Потом звонкий голос раздался. Он вгляделся. Голос был звонкий, прерывчатый, гибкий, словно какую-то птицу занесло сюда ветром. Он стал шарить, беспокойно ища лорнет. Не было лорнета. И этот голос вдруг сказал ему, и никому другому:
– Воспоминания в Царском Селе.
Он вдруг задрожал, повторяя отвислыми, грубыми, солдатскими губами, без звука, без голоса, эти слова. Он всматривался в школяра, и школяр, казалось ему, смотрел на него. Зрение давно стало его предавать, но он все же видел его как бы в тумане: у школяра глаза были быстрые, горячие. Так никто не читал стихов: подвывая, на пресечениях медля. Так только музыканты играли. И, как слушая Бахову музыку, он протянул, не обращая внимания ни на кого и вполне от всех отрешась, указательный палец, жилистый, старый, и еле заметно стал отмечать такту. Он слушал воспоминания этого птенца, которому еще нечего было вспоминать, но который вспомнил все за него в этом саду: и старые победы и новые.
Чтец назвал его в стихах. В забвенье потянулся он за аспидной доской, и рука его повисла в воздухе. Он был не у себя дома, а на публичном заседании. Аспидной доски не было, да она, видно, и не нужна была более. Он хотел написать:
Навис покров угрюмой нощи…
…Не се ль Элизиум полнощный —
Прекрасный царскосельский сад?
Когда Александр кончил, только некоторые смотрели на него: большая часть смотрела на Державина.
Старик, костлявый, согнутый в три погибели, все выпрямлялся и теперь, откинув голову, стоял; лицо его было в бессмысленном старом восторге, который из сидящих здесь помнил только старик Салтыков. Слезы текли по его морщинистому грубому лицу. Вдруг он с неожиданною легкостью отодвинул кресла и выбежал, чтоб обнять чтеца.
Он не нашел никого: Александр убежал.
И все еще держась, не впадая в дремоту, которая обычно им в этот час поминутно овладевала, он стал с живостью разговаривать с Разумовским.
Разумовский ничего не разумел. Он сказал, что хотел бы образовать Пушкина в прозе.
– Оставьте его поэтом, – сказал ему Державин и отмахнулся неучтиво.

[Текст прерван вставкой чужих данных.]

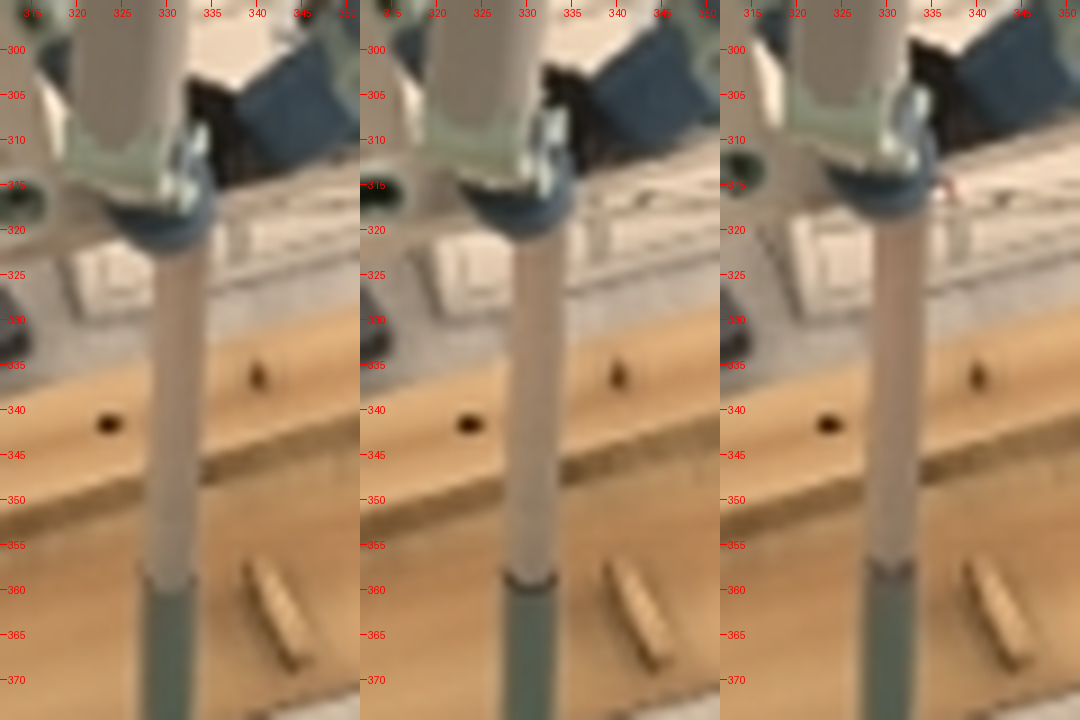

И все так же держась, только сильно тряся головою, он сидел за долгим обедом и ел на этот раз много и жадно, пользуясь отсутствием супруги, которая, наслушавшись медиков, отнимала у него за столом самые вкусные яства; отпил глоток вина, выслушал лепет Сергея Львовича и даже ответил ему; а отъезжая из Царского Села, повалясь на подушки возка, уже засыпая, пробормотал еле слышно старому кучеру, которого, как и камердинера, тоже звали Кондратием:
– Во весь опор!
Часть третья
Юность
Глава первая
1
Когда дядька Фома сказал ему, что его дожидаются господин Карамзин и прочие, сердце у него забилось, и он сорвался с лестницы так стремительно, что дядька сказал, оторопев: «Господи Сусе».

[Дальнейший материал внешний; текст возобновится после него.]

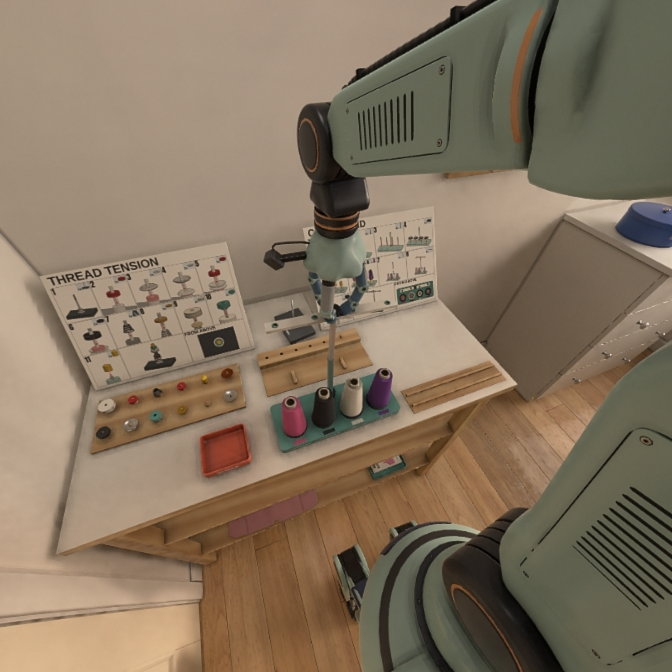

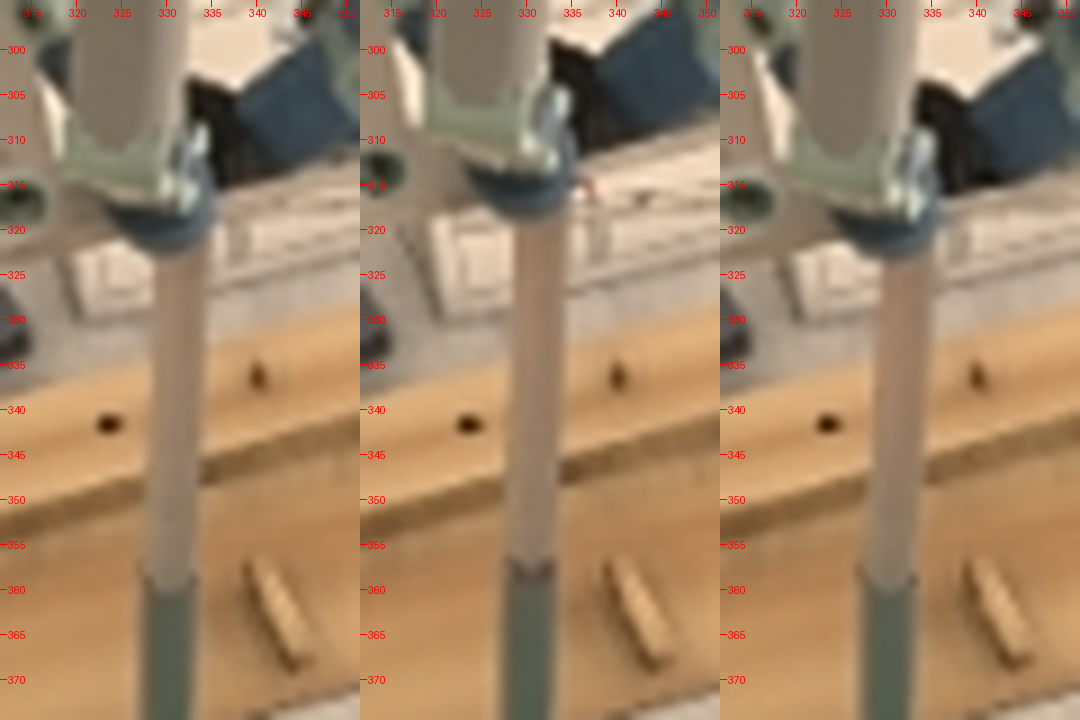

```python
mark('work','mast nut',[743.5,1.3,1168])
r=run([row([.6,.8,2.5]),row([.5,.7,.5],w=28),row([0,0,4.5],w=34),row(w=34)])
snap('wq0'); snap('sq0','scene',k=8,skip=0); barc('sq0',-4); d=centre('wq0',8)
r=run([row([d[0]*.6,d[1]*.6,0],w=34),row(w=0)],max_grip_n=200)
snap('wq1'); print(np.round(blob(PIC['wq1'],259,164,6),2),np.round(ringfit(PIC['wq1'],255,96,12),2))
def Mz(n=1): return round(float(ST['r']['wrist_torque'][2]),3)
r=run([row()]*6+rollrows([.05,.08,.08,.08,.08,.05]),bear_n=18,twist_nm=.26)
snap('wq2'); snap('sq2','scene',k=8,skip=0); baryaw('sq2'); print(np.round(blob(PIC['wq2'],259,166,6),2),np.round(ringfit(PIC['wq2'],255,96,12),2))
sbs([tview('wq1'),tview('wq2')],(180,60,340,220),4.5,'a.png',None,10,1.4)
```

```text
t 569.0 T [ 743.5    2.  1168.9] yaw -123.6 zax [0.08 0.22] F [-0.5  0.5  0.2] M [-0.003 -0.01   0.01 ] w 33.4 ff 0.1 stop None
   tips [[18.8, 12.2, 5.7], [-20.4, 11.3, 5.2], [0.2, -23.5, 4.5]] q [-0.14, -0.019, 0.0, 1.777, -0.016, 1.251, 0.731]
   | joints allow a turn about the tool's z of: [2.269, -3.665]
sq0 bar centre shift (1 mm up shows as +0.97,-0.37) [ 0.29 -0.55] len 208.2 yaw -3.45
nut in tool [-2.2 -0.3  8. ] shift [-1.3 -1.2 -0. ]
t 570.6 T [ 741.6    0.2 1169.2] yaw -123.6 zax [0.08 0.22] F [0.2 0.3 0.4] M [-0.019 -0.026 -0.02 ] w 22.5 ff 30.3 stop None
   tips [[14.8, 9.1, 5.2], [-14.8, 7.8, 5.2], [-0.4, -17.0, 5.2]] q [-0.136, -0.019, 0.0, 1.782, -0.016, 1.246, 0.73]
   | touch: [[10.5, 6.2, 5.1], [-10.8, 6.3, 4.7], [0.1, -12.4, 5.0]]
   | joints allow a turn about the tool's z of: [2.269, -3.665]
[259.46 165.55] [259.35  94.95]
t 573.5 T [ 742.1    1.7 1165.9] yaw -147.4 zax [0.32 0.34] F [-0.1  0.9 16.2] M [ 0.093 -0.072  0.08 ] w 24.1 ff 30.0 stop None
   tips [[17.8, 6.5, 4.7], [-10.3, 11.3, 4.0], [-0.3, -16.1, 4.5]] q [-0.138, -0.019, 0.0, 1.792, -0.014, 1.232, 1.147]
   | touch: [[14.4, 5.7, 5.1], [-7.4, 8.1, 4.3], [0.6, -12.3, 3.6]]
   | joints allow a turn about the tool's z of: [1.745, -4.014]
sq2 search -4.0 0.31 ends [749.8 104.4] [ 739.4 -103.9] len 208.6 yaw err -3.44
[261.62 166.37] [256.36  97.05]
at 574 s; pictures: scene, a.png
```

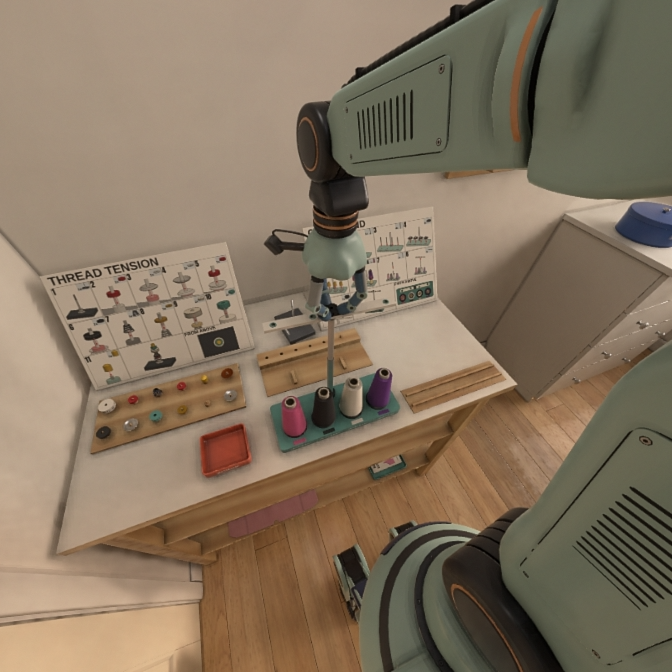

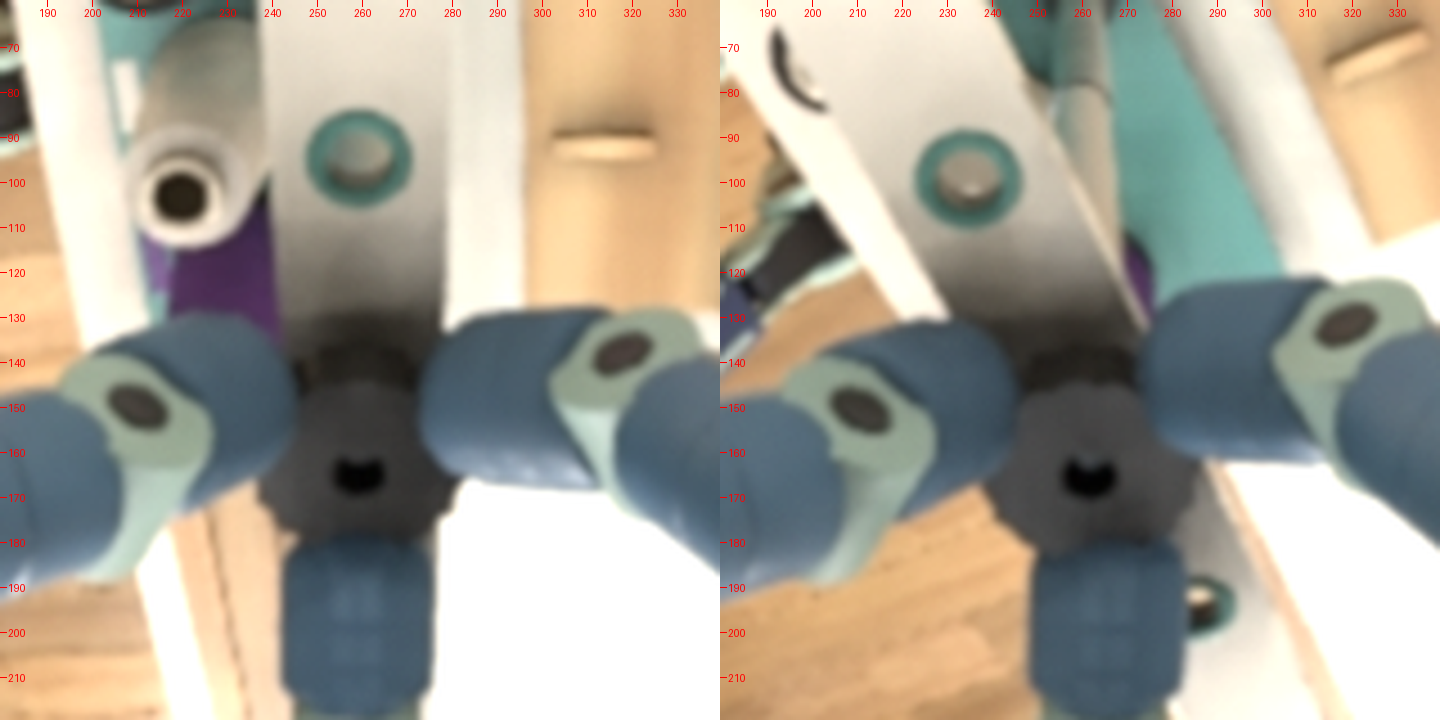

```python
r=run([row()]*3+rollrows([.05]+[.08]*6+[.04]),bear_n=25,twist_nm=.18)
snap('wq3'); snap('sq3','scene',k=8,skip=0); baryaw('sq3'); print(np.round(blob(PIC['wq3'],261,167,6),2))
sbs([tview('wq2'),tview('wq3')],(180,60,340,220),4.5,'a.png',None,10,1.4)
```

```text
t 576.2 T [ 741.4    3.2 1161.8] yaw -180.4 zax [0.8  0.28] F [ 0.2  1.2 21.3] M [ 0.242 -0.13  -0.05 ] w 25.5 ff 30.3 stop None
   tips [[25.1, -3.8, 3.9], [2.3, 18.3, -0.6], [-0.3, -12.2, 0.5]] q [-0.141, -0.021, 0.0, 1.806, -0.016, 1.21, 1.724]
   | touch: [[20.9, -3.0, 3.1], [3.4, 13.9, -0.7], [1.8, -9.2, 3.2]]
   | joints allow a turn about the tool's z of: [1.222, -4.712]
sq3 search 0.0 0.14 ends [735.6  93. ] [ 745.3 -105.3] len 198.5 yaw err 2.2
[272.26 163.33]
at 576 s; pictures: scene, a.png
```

Он никак не мог привыкнуть к быстрым переменам в лице, к движениям господина Пушкина, нумера четырнадцатого.
Его дожидались в библиотеке. Родителей пускали просто в общую залу.
Уже с месяц Карамзин жил в Петербурге, и все было полно слухами о нем: он приехал хлопотать об издании своей «Истории» перед царем. Толстая Бакунина передавала, что царь его принял с распростертыми объятиями и все решено; впрочем, в другой раз сказала сыну и его товарищам, что пока ничего не решено и даже ничего не известно. Вообще более о Карамзине она не пожелала говорить.
Только накануне приехал Куницын и рассказывал об успехе Карамзина: все на руках носят, и двор принужден был согласиться на издание. Говорили о каком-то празднестве, данном в честь его. А теперь он вдруг оказался в Царском Селе, в лицее.
Он был не один: заложив руки за спину, стоял посреди галереи дядюшка Василий Львович и еще третий – мешковатый, высокий, со вздернутыми плечами и в очках – Александр его видел в первый раз и сразу догадался: Вяземский. Василий Львович обнял его – как всегда делал это при других: не глядя на него и кося в сторону друзей.
Вяземский наблюдал исподлобья и переглянулся с Александром.
– Ваше превосходительство, – сказал он Василью Львовичу, напоминая, – староста арзамасский!